A Massachusetts businessman pleaded guilty in February to two counts of tax evasion through abuse of the program. He admitted to operating his business from the U.S. mainland, having no source of income from the Virgin Islands and never becoming a resident of the territory. (See "Partner in IDC Firm Pleads Guilty to Tax Fraud.)
Under Economic Development Authority rules, beneficiaries must meet a number of criteria, including maintaining V.I. residency, a concept tax experts say is vaguely defined. To better define residency status, federal lawmakers are proposing a minimum number of days spent in the territory to be considered a resident, much like those used to determine tax status for foreign nationals working in the United States.
Those seeking the tax breaks would need either to spend at least 183 days in the territory to gain residency for a given year, or else spent an average of 122 days per year over a three-year period.
But such a requirement does not address the situation of people who legitimately live in the Virgin Islands but spend the majority of their time traveling abroad, according to Richard Difede, who chairs the board of the recently formed USVI Economic Alliance, a not-for-profit organization representing some of the 98 companies receiving tax breaks. (See "EDC Companies Form Advocacy Group".)

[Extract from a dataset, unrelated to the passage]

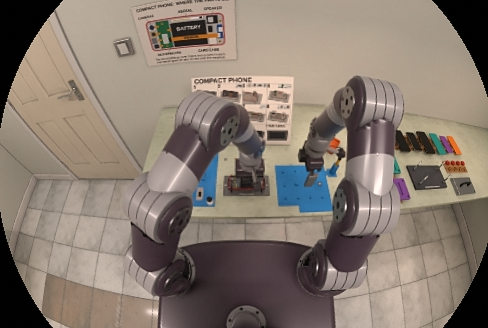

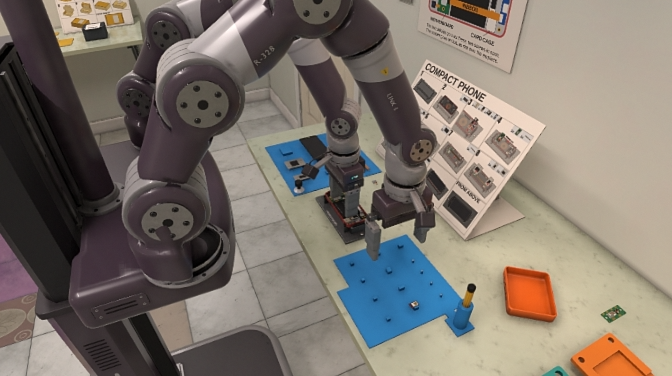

Provision should be added whereby business owners could prove they have closer connection to the Virgin Islands than anywhere else, even if they don't spend 183 days in the territory each year, Difede said. "In the absence of that, the bill would be detrimental to the Virgin Islands," he said.

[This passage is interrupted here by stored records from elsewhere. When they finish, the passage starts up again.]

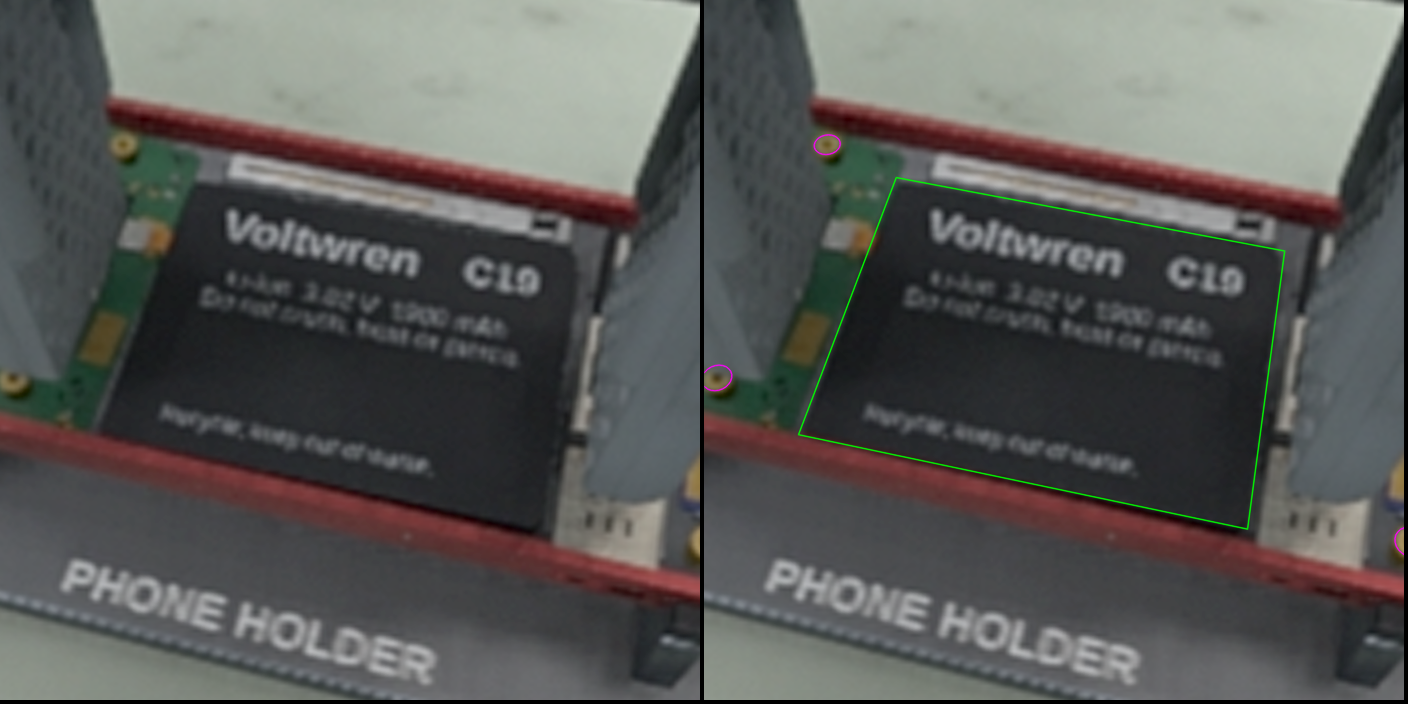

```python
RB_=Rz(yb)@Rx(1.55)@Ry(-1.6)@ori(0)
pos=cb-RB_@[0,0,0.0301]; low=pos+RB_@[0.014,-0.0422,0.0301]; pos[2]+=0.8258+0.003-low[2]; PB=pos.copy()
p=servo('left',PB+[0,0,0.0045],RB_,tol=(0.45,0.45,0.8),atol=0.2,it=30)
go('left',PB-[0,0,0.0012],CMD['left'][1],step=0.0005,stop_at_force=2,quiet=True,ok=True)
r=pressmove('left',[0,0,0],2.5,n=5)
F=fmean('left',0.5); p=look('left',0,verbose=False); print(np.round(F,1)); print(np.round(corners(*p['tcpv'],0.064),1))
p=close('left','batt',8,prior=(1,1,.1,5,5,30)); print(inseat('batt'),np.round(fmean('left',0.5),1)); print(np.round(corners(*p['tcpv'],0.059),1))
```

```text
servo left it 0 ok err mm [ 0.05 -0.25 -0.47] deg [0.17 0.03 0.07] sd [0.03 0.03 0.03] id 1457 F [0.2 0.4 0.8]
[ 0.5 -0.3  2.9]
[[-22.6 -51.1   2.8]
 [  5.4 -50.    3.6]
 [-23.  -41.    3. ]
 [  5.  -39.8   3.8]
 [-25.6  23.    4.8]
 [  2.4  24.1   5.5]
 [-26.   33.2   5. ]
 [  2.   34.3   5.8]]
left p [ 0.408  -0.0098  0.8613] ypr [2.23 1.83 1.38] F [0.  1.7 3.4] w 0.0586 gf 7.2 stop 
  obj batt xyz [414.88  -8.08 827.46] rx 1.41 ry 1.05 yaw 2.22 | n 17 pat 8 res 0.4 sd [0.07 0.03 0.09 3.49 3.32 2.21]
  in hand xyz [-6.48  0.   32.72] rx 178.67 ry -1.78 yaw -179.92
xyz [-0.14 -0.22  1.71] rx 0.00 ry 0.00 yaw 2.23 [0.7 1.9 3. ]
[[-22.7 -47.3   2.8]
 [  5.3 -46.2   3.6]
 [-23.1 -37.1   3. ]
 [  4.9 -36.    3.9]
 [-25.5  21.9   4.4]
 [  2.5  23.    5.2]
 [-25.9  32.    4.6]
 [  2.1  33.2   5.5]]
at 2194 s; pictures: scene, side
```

The bill also requires residents of the territory to file a duplicate tax return with the federal Internal Revenue Service, declaring their payments to the V.I. Internal Revenue Bureau.
St. Thomas tax attorney Richard Bourne-Vanneck said such a cumbersome requirement would inhibit businesses from moving to the territory. "They are trying to make it as uncomfortable as possible to move to the Virgin Islands," he said.
Being able to offer tax benefits to U.S. companies "is what takes American possessions out of sugar cane plantations and makes them middle-class America," Bourne-Vanneck said. "We depend on this for the development of our community."
He said applicants for the tax breaks already have to go through a rigorous screening process from the Legislature and must meet criteria such as:
– Employing more than 10 Virgin Islanders.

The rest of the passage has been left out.